The needs and expectations of the self-represented for legal services and dispute resolution services “depart from the traditional lawyer-client, billable hour relationship,” Lapper said. “So how does the legal profession keep pace — and not just survive, but thrive — as more and more people are turning away from traditional legal services?” Lapper asked. Innovation is the answer. This could include:
- More provision of information and support
- More unbundled services
- More and creative uses of technology
- More cross-sector alliances that support people when and where their legal issues may be arising.
Rules of Conduct Changes Possible
Lapper said the Law Society’s role is to lead by example — with rules and regulations that facilitate innovation, while maintaining standards of competence and guarding the public interest.
Many SRLs in the Macfarlane Report sought “unbundled legal services” — a la carte assistance with document review, letter writing, or in-court assistance. Respondents who could not afford to pay a traditional retainer wanted to do some of the legal work themselves, with assistance from a professional.
“Rules of conduct and continuing professional development needs and opportunities must be reviewed and enhanced with regard to dealing with self-represented litigants,” Lapper wrote in The Gazette. Licensees could be encouraged to unbundle services or offer alternate billing structures. “More needs to be done to ensure the public is aware of these alternatives and how to find them.”
The Gazette notes that the Treasurer’s Advisory Group will consider the Macfarlane Report recommendations, together with other reports. These include the Canadian Bar Association’s “Envisioning Equal Justice Project” and the “National Action Committee on Access to Justice in Civil and Family Matters.”
Further Report Findings:
- Many SRL’s find that the legal services that they can realistically afford to pay for, and/ or prioritize as an area in which they want assistance, are simply not available to them other than in a traditional legal services model.
- Financial retainers and services billed at a rate of $350-$400 an hour are beyond the means of many Canadians. 53% of the SRL sample who were willing to
pay for counsel at first later ran out of funds and/or exhausted their willingness to continue to pay for legal services.
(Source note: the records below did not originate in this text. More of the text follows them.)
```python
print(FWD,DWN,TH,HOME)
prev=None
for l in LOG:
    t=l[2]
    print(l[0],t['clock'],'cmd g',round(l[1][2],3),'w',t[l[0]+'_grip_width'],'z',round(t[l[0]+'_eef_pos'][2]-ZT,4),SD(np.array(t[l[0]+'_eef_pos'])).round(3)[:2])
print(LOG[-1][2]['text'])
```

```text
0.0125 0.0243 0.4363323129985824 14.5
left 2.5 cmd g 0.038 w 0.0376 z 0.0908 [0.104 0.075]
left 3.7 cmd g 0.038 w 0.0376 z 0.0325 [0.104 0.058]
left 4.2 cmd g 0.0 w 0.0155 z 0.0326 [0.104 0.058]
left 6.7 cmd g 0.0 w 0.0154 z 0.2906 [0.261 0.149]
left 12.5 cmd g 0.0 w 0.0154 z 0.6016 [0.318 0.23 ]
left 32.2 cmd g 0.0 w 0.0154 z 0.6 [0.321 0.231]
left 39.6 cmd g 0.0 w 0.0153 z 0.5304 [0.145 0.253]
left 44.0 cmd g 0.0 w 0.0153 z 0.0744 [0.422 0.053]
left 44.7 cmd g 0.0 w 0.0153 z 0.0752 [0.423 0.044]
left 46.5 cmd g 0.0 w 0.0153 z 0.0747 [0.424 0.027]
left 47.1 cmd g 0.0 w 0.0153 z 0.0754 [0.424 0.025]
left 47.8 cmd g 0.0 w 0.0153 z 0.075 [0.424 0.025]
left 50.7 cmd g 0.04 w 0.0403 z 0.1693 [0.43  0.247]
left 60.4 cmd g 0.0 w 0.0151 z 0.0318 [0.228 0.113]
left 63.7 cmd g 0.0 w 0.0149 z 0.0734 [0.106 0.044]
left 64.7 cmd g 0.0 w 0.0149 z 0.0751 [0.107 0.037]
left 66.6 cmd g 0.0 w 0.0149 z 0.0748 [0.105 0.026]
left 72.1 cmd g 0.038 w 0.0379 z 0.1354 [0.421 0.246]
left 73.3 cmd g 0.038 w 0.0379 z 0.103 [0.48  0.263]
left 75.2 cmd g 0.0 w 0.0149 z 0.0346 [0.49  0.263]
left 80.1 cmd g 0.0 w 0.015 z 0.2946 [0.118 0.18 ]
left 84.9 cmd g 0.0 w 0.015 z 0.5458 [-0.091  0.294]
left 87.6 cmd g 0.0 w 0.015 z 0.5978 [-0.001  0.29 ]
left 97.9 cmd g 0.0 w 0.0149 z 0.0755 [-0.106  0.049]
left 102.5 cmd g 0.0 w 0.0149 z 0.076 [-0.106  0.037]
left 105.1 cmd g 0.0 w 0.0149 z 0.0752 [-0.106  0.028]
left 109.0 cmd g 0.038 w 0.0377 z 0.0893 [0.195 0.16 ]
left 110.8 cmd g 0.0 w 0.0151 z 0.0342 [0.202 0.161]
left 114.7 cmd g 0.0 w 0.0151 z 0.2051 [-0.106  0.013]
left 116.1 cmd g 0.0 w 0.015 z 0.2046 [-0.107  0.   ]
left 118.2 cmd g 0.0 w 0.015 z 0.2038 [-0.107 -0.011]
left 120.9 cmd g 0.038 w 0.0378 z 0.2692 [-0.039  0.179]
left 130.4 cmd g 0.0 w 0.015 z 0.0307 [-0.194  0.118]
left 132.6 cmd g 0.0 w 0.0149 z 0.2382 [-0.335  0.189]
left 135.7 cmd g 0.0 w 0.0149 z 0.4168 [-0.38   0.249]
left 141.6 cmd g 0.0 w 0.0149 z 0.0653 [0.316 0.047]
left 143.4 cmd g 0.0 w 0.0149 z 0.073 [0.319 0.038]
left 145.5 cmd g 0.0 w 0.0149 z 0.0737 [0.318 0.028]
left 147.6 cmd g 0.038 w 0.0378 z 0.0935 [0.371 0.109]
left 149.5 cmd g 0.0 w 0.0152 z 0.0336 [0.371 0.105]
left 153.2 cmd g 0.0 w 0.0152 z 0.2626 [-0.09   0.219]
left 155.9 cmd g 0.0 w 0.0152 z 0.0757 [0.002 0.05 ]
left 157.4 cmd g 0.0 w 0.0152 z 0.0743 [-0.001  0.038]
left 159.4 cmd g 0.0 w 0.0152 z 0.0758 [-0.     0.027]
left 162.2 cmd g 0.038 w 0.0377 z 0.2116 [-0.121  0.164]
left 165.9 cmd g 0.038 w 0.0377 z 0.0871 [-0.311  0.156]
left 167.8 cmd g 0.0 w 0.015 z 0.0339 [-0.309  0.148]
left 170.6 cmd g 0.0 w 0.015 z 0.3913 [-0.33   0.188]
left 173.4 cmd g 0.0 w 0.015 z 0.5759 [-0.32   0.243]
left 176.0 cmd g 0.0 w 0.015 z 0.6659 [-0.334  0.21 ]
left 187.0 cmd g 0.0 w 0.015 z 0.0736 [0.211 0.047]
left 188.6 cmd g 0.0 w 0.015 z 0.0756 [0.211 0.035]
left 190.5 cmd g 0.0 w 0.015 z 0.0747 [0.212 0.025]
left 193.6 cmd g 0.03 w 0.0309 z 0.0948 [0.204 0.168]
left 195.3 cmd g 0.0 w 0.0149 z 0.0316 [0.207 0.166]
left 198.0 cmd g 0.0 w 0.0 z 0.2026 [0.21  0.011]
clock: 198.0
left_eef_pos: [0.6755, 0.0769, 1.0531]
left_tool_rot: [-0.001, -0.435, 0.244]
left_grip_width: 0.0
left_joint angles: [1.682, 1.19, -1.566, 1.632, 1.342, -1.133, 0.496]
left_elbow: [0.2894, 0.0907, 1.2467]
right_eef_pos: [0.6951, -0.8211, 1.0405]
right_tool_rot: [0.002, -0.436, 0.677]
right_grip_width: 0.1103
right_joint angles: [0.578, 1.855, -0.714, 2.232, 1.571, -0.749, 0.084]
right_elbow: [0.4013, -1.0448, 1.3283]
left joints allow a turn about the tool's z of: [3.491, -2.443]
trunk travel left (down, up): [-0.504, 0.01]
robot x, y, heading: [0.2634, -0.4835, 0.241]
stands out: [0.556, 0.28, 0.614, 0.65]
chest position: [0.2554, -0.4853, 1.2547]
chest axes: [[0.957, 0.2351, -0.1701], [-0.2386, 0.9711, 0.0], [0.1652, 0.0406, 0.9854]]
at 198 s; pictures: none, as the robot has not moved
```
- 86% of the SRL sample sought legal counsel from legally aided/pro bono providers.
- SRL’s are not saying that they do not want lawyers to help them – but that the way in which lawyers are currently offering their services does not fit within their budget.
- Some SRLs are saying that they prefer to have more control over the progression of their case and resist the traditional assumption of professional control by their lawyer.
- SRLs spoke of counsel not listening to them or consulting them in decision making; and a sense that their lawyer was insufficiently familiar in the relevant area of law to be effective.